3 octubre 2016

La falta de transparencia de la banca y la escasa formación financiera del consumidor, fueron claves para que se produjese el desmoronamiento del mercado inmobiliario español. No ha sido hasta ocho años después del pinchazo de la burbuja y tras un largo desierto crediticio, que la fertilidad del mercado financiero comenzase a dar sus primeros frutos.

La pregunta es: ¿han aprendido algo banca y consumidores? ¿Saben los hipotecados qué es lo que firman realmente? ¿Explican los bancos de forma clara las condiciones de sus ofertas?

Escasa formación financiera en las aulas

El comparador financiero HelpMyCash.com, advierte que uno de los principales motivos por los que los españoles acaban firmando una hipoteca sin leer y sin comprender las cláusulas del contrato es la falta de formación financiera en la educación obligatoria.

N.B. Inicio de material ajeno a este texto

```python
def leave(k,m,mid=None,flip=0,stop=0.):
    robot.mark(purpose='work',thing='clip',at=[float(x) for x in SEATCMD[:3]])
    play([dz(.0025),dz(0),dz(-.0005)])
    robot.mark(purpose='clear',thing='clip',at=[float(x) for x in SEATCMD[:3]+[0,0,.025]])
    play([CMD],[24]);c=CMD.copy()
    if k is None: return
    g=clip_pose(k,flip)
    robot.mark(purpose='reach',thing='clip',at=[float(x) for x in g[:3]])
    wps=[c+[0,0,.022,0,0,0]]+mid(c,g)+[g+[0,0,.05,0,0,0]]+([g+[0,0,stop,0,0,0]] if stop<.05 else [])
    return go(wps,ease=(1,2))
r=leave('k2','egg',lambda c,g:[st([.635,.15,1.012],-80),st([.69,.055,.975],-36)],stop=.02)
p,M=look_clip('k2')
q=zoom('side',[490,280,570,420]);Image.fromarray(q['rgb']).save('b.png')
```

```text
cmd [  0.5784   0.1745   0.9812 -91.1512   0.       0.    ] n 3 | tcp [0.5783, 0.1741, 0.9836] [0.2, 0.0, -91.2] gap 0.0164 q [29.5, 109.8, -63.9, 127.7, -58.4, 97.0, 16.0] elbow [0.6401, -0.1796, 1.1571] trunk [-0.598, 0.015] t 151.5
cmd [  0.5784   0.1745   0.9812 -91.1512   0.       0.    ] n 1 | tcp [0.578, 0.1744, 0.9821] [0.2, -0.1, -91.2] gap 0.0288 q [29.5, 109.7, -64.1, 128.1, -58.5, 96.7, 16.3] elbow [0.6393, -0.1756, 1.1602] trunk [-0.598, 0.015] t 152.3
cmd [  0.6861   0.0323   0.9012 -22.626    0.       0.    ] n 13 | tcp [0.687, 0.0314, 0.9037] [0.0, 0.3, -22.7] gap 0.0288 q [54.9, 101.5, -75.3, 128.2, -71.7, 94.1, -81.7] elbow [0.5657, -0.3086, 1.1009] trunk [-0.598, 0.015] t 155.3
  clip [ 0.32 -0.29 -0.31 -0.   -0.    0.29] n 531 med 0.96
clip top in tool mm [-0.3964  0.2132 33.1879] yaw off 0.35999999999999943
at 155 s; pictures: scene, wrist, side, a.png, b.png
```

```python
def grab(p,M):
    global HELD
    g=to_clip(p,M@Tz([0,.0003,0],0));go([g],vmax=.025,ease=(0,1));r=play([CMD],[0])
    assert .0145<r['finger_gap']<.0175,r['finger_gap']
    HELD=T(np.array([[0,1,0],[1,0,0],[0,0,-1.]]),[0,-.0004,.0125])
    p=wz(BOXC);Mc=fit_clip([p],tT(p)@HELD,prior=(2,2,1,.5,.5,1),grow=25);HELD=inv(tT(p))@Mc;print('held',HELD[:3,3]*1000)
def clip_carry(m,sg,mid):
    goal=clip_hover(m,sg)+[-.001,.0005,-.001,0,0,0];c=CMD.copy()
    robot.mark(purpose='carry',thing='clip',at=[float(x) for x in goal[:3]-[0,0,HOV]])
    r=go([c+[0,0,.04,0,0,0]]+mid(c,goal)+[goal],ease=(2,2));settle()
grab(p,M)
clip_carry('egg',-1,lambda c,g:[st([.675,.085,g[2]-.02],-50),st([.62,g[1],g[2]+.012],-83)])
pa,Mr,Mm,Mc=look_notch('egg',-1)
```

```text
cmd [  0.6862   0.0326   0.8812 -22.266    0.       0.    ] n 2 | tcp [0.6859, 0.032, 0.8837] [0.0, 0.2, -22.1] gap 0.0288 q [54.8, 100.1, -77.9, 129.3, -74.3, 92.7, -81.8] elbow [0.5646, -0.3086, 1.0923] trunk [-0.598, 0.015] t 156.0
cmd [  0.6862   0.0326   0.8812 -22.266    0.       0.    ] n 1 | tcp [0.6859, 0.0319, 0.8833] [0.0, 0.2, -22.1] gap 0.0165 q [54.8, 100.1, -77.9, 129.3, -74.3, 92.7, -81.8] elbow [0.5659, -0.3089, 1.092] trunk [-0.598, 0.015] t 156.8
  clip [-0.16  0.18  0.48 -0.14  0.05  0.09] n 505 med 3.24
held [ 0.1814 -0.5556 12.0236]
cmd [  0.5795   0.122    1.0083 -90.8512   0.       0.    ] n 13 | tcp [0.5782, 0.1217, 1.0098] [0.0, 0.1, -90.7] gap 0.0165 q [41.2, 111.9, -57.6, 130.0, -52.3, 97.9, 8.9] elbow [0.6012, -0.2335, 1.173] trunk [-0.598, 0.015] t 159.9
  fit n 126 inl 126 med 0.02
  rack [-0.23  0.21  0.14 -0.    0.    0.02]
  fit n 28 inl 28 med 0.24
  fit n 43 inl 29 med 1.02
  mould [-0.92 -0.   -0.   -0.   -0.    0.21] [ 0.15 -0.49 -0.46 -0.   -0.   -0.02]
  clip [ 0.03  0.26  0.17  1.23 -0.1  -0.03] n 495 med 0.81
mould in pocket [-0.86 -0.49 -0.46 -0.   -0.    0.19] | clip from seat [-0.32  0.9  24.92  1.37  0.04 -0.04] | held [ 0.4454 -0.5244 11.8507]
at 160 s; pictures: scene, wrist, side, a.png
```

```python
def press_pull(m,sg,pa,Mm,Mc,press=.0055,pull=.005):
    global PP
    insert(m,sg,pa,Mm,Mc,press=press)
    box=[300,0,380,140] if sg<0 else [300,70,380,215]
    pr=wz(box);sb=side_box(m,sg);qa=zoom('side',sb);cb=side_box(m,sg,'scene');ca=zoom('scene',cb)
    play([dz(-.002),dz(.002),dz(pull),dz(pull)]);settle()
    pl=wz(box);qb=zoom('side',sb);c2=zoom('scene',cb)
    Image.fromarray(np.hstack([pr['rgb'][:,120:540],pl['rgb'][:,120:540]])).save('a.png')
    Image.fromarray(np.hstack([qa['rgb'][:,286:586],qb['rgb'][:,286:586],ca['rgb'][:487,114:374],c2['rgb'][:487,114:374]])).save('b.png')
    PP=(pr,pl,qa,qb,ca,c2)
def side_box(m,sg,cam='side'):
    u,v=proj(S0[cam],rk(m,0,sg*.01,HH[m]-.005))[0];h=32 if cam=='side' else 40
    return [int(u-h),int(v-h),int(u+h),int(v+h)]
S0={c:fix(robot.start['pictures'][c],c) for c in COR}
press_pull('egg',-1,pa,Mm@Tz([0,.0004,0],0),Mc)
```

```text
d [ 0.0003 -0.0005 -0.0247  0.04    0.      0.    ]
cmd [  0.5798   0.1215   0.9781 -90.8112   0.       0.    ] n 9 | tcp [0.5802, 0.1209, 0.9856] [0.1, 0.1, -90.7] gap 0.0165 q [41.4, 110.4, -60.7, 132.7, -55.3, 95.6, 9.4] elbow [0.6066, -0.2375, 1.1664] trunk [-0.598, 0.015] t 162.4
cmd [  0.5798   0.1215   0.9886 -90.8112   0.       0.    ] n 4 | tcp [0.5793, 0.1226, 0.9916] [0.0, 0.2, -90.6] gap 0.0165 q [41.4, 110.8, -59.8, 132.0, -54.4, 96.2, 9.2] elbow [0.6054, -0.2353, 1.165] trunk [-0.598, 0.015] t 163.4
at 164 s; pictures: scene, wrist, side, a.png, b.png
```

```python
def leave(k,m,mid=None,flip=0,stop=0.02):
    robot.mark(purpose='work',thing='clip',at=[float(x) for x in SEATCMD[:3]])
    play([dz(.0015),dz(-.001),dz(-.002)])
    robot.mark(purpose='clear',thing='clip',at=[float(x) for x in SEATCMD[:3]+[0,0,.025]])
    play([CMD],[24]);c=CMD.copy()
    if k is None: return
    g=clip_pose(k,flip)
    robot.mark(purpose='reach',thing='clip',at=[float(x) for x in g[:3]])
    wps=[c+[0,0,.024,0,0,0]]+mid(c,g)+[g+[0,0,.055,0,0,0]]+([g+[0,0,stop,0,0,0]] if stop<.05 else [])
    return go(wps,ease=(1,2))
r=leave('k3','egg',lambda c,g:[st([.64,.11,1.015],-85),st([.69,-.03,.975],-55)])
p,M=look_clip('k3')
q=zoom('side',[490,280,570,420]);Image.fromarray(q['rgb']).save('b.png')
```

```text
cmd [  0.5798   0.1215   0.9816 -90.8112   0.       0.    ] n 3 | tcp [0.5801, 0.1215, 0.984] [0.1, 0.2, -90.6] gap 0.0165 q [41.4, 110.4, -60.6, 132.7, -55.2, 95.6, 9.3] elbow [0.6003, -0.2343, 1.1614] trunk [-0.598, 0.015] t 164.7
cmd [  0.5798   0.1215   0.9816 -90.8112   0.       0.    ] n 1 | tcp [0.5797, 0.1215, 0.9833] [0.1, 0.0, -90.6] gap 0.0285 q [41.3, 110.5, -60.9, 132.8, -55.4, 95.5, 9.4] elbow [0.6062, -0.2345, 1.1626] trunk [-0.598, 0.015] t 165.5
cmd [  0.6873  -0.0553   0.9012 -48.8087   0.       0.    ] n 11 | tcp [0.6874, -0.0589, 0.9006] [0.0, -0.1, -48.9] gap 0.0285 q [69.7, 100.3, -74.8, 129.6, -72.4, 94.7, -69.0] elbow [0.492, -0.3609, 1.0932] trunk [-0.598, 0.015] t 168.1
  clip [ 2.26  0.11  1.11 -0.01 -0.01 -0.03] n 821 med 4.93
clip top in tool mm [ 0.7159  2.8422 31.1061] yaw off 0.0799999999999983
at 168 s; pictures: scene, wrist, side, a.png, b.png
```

Así lo corrobora la OCDE (Organización para la Cooperación y el Desarrollo Económicos) que, a través de sus diferentes estudios, concluye que los hogares con menor grado de conocimientos financieros tienden a estar más endeudados y a poseer menor riqueza bruta, apuntando al desconocimiento financiero como una de las principales causas por las que las familias no tienen un buen control de sus finanzas o terminen por acabar incurriendo en situaciones de deuda.

Preferimos comprar que alquilar

La tradición por la compra de la vivienda y por tener una propiedad que legar en herencia, tiene un componente genético, pero también contiene un cierto cariz de desinformación financiera. Por este motivo en nuestro país, a diferencia de lo que sucede en otras grandes economías europeas, el alquiler ha sido culturalmente despreciado.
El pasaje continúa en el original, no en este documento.